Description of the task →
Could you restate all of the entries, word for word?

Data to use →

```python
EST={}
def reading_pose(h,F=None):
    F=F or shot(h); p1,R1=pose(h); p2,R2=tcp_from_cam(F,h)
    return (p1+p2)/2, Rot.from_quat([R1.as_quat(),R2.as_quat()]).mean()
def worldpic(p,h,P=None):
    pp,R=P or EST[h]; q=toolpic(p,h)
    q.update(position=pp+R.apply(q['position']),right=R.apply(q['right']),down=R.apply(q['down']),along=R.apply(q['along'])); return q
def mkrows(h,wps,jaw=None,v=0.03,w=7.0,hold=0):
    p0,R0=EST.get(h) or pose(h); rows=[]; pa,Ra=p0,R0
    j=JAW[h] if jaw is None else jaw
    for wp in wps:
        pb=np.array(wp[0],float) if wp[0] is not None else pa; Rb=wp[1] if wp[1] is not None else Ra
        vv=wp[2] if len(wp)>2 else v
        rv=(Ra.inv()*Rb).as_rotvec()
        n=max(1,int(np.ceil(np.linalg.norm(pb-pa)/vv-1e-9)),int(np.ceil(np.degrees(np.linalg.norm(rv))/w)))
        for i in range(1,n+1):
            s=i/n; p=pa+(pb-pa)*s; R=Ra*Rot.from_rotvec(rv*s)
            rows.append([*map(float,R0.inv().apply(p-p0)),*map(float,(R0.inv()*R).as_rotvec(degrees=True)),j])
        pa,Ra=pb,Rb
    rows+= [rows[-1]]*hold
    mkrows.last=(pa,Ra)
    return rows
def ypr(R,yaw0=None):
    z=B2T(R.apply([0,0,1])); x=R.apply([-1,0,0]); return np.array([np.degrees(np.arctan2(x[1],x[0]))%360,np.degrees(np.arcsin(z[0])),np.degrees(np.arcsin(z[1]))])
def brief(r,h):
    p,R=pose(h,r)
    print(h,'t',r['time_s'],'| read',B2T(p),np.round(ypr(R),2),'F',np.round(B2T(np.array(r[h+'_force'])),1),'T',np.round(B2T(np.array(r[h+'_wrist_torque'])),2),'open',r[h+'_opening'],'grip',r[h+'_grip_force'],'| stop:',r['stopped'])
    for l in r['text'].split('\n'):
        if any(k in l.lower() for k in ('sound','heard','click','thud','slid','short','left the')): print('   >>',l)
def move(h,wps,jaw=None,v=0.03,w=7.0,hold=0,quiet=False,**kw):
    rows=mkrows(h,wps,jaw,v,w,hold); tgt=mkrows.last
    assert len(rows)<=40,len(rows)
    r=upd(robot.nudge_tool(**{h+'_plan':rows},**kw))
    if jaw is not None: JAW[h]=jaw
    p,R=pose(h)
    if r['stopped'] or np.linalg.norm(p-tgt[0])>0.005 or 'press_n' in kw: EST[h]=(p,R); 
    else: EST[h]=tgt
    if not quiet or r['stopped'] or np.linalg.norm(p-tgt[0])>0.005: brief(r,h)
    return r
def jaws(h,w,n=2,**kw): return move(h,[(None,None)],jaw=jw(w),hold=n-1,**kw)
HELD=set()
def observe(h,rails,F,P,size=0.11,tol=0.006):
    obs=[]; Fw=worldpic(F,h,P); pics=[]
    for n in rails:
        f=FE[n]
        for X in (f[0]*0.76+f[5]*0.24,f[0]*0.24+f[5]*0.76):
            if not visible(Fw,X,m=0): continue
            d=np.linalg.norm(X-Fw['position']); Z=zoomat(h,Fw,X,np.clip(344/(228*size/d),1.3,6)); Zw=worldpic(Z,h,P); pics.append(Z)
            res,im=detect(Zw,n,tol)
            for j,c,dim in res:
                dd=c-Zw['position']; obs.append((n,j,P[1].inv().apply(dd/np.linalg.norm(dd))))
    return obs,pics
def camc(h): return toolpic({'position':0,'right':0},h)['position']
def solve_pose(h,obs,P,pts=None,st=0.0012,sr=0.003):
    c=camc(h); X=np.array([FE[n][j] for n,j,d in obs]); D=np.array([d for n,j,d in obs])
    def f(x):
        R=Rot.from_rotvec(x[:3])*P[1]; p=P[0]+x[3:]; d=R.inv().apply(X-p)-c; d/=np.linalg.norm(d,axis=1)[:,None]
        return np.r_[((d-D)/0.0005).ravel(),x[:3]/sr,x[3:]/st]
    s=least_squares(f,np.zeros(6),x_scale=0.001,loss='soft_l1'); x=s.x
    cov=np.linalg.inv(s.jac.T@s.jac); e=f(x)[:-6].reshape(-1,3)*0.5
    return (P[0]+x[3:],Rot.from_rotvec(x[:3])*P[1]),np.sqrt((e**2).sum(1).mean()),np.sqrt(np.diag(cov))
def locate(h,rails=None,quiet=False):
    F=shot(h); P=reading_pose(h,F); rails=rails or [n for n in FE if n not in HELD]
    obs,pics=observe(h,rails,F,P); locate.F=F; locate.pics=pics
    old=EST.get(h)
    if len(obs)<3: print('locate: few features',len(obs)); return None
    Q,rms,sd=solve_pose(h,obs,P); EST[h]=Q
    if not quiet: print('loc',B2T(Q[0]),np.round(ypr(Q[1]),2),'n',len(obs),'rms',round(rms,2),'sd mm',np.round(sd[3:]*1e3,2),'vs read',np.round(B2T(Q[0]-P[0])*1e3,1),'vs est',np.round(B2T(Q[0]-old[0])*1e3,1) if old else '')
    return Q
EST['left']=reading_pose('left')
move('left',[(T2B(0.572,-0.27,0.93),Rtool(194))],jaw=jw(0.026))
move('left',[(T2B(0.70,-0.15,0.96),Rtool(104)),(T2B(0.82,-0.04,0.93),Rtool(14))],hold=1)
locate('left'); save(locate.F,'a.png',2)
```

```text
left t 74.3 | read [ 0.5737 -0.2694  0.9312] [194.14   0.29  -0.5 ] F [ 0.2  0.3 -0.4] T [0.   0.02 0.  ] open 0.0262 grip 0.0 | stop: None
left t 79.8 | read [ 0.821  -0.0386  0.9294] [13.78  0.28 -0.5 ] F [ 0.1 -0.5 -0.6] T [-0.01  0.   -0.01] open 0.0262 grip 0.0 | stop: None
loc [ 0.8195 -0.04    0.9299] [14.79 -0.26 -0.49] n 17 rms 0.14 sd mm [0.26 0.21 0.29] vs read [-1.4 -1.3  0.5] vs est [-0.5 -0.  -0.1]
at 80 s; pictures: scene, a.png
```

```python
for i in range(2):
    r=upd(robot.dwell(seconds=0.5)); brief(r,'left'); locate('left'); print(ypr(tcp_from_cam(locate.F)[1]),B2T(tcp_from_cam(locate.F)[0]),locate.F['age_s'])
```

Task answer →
```python
EST={}
def reading_pose(h,F=None):
    F=F or shot(h); p1,R1=pose(h); p2,R2=tcp_from_cam(F,h)
    return (p1+p2)/2, Rot.from_quat([R1.as_quat(),R2.as_quat()]).mean()
def worldpic(p,h,P=None):
    pp,R=P or EST[h]; q=toolpic(p,h)
    q.update(position=pp+R.apply(q['position']),right=R.apply(q['right']),down=R.apply(q['down']),along=R.apply(q['along'])); return q
def mkrows(h,wps,jaw=None,v=0.03,w=7.0,hold=0):
    p0,R0=EST.get(h) or pose(h); rows=[]; pa,Ra=p0,R0
    j=JAW[h] if jaw is None else jaw
    for wp in wps:
        pb=np.array(wp[0],float) if wp[0] is not None else pa; Rb=wp[1] if wp[1] is not None else Ra
        vv=wp[2] if len(wp)>2 else v
        rv=(Ra.inv()*Rb).as_rotvec()
        n=max(1,int(np.ceil(np.linalg.norm(pb-pa)/vv-1e-9)),int(np.ceil(np.degrees(np.linalg.norm(rv))/w)))
        for i in range(1,n+1):
            s=i/n; p=pa+(pb-pa)*s; R=Ra*Rot.from_rotvec(rv*s)
            rows.append([*map(float,R0.inv().apply(p-p0)),*map(float,(R0.inv()*R).as_rotvec(degrees=True)),j])
        pa,Ra=pb,Rb
    rows+= [rows[-1]]*hold
    mkrows.last=(pa,Ra)
    return rows
def ypr(R,yaw0=None):
    z=B2T(R.apply([0,0,1])); x=R.apply([-1,0,0]); return np.array([np.degrees(np.arctan2(x[1],x[0]))%360,np.degrees(np.arcsin(z[0])),np.degrees(np.arcsin(z[1]))])
def brief(r,h):
    p,R=pose(h,r)
    print(h,'t',r['time_s'],'| read',B2T(p),np.round(ypr(R),2),'F',np.round(B2T(np.array(r[h+'_force'])),1),'T',np.round(B2T(np.array(r[h+'_wrist_torque'])),2),'open',r[h+'_opening'],'grip',r[h+'_grip_force'],'| stop:',r['stopped'])
    for l in r['text'].split('\n'):
        if any(k in l.lower() for k in ('sound','heard','click','thud','slid','short','left the')): print('   >>',l)
def move(h,wps,jaw=None,v=0.03,w=7.0,hold=0,quiet=False,**kw):
    rows=mkrows(h,wps,jaw,v,w,hold); tgt=mkrows.last
    assert len(rows)<=40,len(rows)
    r=upd(robot.nudge_tool(**{h+'_plan':rows},**kw))
    if jaw is not None: JAW[h]=jaw
    p,R=pose(h)
    if r['stopped'] or np.linalg.norm(p-tgt[0])>0.005 or 'press_n' in kw: EST[h]=(p,R); 
    else: EST[h]=tgt
    if not quiet or r['stopped'] or np.linalg.norm(p-tgt[0])>0.005: brief(r,h)
    return r
def jaws(h,w,n=2,**kw): return move(h,[(None,None)],jaw=jw(w),hold=n-1,**kw)
HELD=set()
def observe(h,rails,F,P,size=0.11,tol=0.006):
    obs=[]; Fw=worldpic(F,h,P); pics=[]
    for n in rails:
        f=FE[n]
        for X in (f[0]*0.76+f[5]*0.24,f[0]*0.24+f[5]*0.76):
            if not visible(Fw,X,m=0): continue
            d=np.linalg.norm(X-Fw['position']); Z=zoomat(h,Fw,X,np.clip(344/(228*size/d),1.3,6)); Zw=worldpic(Z,h,P); pics.append(Z)
            res,im=detect(Zw,n,tol)
            for j,c,dim in res:
                dd=c-Zw['position']; obs.append((n,j,P[1].inv().apply(dd/np.linalg.norm(dd))))
    return obs,pics
def camc(h): return toolpic({'position':0,'right':0},h)['position']
def solve_pose(h,obs,P,pts=None,st=0.0012,sr=0.003):
    c=camc(h); X=np.array([FE[n][j] for n,j,d in obs]); D=np.array([d for n,j,d in obs])
    def f(x):
        R=Rot.from_rotvec(x[:3])*P[1]; p=P[0]+x[3:]; d=R.inv().apply(X-p)-c; d/=np.linalg.norm(d,axis=1)[:,None]
        return np.r_[((d-D)/0.0005).ravel(),x[:3]/sr,x[3:]/st]
    s=least_squares(f,np.zeros(6),x_scale=0.001,loss='soft_l1'); x=s.x
    cov=np.linalg.inv(s.jac.T@s.jac); e=f(x)[:-6].reshape(-1,3)*0.5
    return (P[0]+x[3:],Rot.from_rotvec(x[:3])*P[1]),np.sqrt((e**2).sum(1).mean()),np.sqrt(np.diag(cov))
def locate(h,rails=None,quiet=False):
    F=shot(h); P=reading_pose(h,F); rails=rails or [n for n in FE if n not in HELD]
    obs,pics=observe(h,rails,F,P); locate.F=F; locate.pics=pics
    old=EST.get(h)
    if len(obs)<3: print('locate: few features',len(obs)); return None
    Q,rms,sd=solve_pose(h,obs,P); EST[h]=Q
    if not quiet: print('loc',B2T(Q[0]),np.round(ypr(Q[1]),2),'n',len(obs),'rms',round(rms,2),'sd mm',np.round(sd[3:]*1e3,2),'vs read',np.round(B2T(Q[0]-P[0])*1e3,1),'vs est',np.round(B2T(Q[0]-old[0])*1e3,1) if old else '')
    return Q
EST['left']=reading_pose('left')
move('left',[(T2B(0.572,-0.27,0.93),Rtool(194))],jaw=jw(0.026))
move('left',[(T2B(0.70,-0.15,0.96),Rtool(104)),(T2B(0.82,-0.04,0.93),Rtool(14))],hold=1)
locate('left'); save(locate.F,'a.png',2)
```

```text
left t 74.3 | read [ 0.5737 -0.2694  0.9312] [194.14   0.29  -0.5 ] F [ 0.2  0.3 -0.4] T [0.   0.02 0.  ] open 0.0262 grip 0.0 | stop: None
left t 79.8 | read [ 0.821  -0.0386  0.9294] [13.78  0.28 -0.5 ] F [ 0.1 -0.5 -0.6] T [-0.01  0.   -0.01] open 0.0262 grip 0.0 | stop: None
loc [ 0.8195 -0.04    0.9299] [14.79 -0.26 -0.49] n 17 rms 0.14 sd mm [0.26 0.21 0.29] vs read [-1.4 -1.3  0.5] vs est [-0.5 -0.  -0.1]
at 80 s; pictures: scene, a.png
```

```python
for i in range(2):
    r=upd(robot.dwell(seconds=0.5)); brief(r,'left'); locate('left'); print(ypr(tcp_from_cam(locate.F)[1]),B2T(tcp_from_cam(locate.F)[0]),locate.F['age_s'])
```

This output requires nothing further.